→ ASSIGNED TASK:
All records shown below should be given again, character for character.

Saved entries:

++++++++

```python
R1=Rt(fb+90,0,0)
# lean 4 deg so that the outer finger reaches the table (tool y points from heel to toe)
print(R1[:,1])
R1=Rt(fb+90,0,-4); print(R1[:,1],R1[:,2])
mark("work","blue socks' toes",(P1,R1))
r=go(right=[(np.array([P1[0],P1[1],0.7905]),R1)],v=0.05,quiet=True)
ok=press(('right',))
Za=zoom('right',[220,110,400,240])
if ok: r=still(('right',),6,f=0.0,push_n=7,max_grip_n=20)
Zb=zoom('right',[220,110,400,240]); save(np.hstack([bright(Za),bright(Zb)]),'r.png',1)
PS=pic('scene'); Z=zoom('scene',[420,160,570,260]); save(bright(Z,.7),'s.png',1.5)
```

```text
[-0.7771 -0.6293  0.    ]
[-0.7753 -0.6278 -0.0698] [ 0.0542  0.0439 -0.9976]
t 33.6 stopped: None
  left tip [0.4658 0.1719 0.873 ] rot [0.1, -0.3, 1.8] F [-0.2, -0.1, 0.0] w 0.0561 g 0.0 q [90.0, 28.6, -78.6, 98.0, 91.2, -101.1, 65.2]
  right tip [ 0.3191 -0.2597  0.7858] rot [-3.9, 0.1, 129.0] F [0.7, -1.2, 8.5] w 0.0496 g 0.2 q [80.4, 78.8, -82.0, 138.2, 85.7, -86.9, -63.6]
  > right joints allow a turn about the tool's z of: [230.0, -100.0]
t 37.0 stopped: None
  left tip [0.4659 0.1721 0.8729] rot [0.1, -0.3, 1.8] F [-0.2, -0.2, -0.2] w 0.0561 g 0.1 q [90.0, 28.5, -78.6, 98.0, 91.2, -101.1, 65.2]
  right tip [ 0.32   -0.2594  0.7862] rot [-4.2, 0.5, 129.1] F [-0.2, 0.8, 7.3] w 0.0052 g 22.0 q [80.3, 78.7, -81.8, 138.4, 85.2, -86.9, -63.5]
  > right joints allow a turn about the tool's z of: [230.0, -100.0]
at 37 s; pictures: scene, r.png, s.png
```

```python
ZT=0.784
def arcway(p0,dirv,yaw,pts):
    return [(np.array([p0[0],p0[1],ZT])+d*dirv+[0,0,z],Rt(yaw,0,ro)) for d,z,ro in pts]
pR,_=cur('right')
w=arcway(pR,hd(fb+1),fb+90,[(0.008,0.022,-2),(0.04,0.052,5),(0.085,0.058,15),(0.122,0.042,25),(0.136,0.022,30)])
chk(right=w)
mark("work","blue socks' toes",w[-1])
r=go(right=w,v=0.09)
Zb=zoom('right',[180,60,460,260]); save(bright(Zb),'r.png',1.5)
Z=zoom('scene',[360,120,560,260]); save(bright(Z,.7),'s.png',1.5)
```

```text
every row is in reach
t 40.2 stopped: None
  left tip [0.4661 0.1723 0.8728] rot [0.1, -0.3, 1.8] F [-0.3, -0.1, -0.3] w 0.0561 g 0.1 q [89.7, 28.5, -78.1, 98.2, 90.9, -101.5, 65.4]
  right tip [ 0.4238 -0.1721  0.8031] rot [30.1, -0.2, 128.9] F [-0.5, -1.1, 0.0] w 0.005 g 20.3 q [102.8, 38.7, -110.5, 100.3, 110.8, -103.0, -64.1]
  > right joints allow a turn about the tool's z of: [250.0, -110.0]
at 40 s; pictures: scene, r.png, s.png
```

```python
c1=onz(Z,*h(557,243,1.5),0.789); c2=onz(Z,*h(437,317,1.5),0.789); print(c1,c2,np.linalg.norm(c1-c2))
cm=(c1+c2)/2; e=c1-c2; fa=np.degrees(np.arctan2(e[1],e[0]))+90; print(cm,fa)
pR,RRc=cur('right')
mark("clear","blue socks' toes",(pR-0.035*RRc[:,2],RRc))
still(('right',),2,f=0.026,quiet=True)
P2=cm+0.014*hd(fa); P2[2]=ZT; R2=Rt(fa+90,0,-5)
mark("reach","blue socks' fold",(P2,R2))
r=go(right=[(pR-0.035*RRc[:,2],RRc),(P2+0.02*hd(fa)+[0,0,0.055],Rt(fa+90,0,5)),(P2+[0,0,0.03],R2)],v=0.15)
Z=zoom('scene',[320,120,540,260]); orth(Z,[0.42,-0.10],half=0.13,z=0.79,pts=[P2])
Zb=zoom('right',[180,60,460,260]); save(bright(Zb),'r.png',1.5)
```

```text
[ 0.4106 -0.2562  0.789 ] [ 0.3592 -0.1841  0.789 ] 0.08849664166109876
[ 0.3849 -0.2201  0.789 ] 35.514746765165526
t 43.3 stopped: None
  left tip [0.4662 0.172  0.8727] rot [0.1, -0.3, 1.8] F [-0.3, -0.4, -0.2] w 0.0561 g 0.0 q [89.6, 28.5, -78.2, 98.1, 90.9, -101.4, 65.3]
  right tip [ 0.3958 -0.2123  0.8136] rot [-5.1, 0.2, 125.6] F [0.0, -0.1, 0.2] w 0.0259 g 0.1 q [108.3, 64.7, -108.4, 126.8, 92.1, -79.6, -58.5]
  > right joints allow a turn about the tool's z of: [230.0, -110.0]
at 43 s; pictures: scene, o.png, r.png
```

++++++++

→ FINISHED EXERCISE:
```python
R1=Rt(fb+90,0,0)
# lean 4 deg so that the outer finger reaches the table (tool y points from heel to toe)
print(R1[:,1])
R1=Rt(fb+90,0,-4); print(R1[:,1],R1[:,2])
mark("work","blue socks' toes",(P1,R1))
r=go(right=[(np.array([P1[0],P1[1],0.7905]),R1)],v=0.05,quiet=True)
ok=press(('right',))
Za=zoom('right',[220,110,400,240])
if ok: r=still(('right',),6,f=0.0,push_n=7,max_grip_n=20)
Zb=zoom('right',[220,110,400,240]); save(np.hstack([bright(Za),bright(Zb)]),'r.png',1)
PS=pic('scene'); Z=zoom('scene',[420,160,570,260]); save(bright(Z,.7),'s.png',1.5)
```

```text
[-0.7771 -0.6293  0.    ]
[-0.7753 -0.6278 -0.0698] [ 0.0542  0.0439 -0.9976]
t 33.6 stopped: None
  left tip [0.4658 0.1719 0.873 ] rot [0.1, -0.3, 1.8] F [-0.2, -0.1, 0.0] w 0.0561 g 0.0 q [90.0, 28.6, -78.6, 98.0, 91.2, -101.1, 65.2]
  right tip [ 0.3191 -0.2597  0.7858] rot [-3.9, 0.1, 129.0] F [0.7, -1.2, 8.5] w 0.0496 g 0.2 q [80.4, 78.8, -82.0, 138.2, 85.7, -86.9, -63.6]
  > right joints allow a turn about the tool's z of: [230.0, -100.0]
t 37.0 stopped: None
  left tip [0.4659 0.1721 0.8729] rot [0.1, -0.3, 1.8] F [-0.2, -0.2, -0.2] w 0.0561 g 0.1 q [90.0, 28.5, -78.6, 98.0, 91.2, -101.1, 65.2]
  right tip [ 0.32   -0.2594  0.7862] rot [-4.2, 0.5, 129.1] F [-0.2, 0.8, 7.3] w 0.0052 g 22.0 q [80.3, 78.7, -81.8, 138.4, 85.2, -86.9, -63.5]
  > right joints allow a turn about the tool's z of: [230.0, -100.0]
at 37 s; pictures: scene, r.png, s.png
```

```python
ZT=0.784
def arcway(p0,dirv,yaw,pts):
    return [(np.array([p0[0],p0[1],ZT])+d*dirv+[0,0,z],Rt(yaw,0,ro)) for d,z,ro in pts]
pR,_=cur('right')
w=arcway(pR,hd(fb+1),fb+90,[(0.008,0.022,-2),(0.04,0.052,5),(0.085,0.058,15),(0.122,0.042,25),(0.136,0.022,30)])
chk(right=w)
mark("work","blue socks' toes",w[-1])
r=go(right=w,v=0.09)
Zb=zoom('right',[180,60,460,260]); save(bright(Zb),'r.png',1.5)
Z=zoom('scene',[360,120,560,260]); save(bright(Z,.7),'s.png',1.5)
```

```text
every row is in reach
t 40.2 stopped: None
  left tip [0.4661 0.1723 0.8728] rot [0.1, -0.3, 1.8] F [-0.3, -0.1, -0.3] w 0.0561 g 0.1 q [89.7, 28.5, -78.1, 98.2, 90.9, -101.5, 65.4]
  right tip [ 0.4238 -0.1721  0.8031] rot [30.1, -0.2, 128.9] F [-0.5, -1.1, 0.0] w 0.005 g 20.3 q [102.8, 38.7, -110.5, 100.3, 110.8, -103.0, -64.1]
  > right joints allow a turn about the tool's z of: [250.0, -110.0]
at 40 s; pictures: scene, r.png, s.png
```

```python
c1=onz(Z,*h(557,243,1.5),0.789); c2=onz(Z,*h(437,317,1.5),0.789); print(c1,c2,np.linalg.norm(c1-c2))
cm=(c1+c2)/2; e=c1-c2; fa=np.degrees(np.arctan2(e[1],e[0]))+90; print(cm,fa)
pR,RRc=cur('right')
mark("clear","blue socks' toes",(pR-0.035*RRc[:,2],RRc))
still(('right',),2,f=0.026,quiet=True)
P2=cm+0.014*hd(fa); P2[2]=ZT; R2=Rt(fa+90,0,-5)
mark("reach","blue socks' fold",(P2,R2))
r=go(right=[(pR-0.035*RRc[:,2],RRc),(P2+0.02*hd(fa)+[0,0,0.055],Rt(fa+90,0,5)),(P2+[0,0,0.03],R2)],v=0.15)
Z=zoom('scene',[320,120,540,260]); orth(Z,[0.42,-0.10],half=0.13,z=0.79,pts=[P2])
Zb=zoom('right',[180,60,460,260]); save(bright(Zb),'r.png',1.5)
```

```text
[ 0.4106 -0.2562  0.789 ] [ 0.3592 -0.1841  0.789 ] 0.08849664166109876
[ 0.3849 -0.2201  0.789 ] 35.514746765165526
t 43.3 stopped: None
  left tip [0.4662 0.172  0.8727] rot [0.1, -0.3, 1.8] F [-0.3, -0.4, -0.2] w 0.0561 g 0.0 q [89.6, 28.5, -78.2, 98.1, 90.9, -101.4, 65.3]
  right tip [ 0.3958 -0.2123  0.8136] rot [-5.1, 0.2, 125.6] F [0.0, -0.1, 0.2] w 0.0259 g 0.1 q [108.3, 64.7, -108.4, 126.8, 92.1, -79.6, -58.5]
  > right joints allow a turn about the tool's z of: [230.0, -110.0]
at 43 s; pictures: scene, o.png, r.png
```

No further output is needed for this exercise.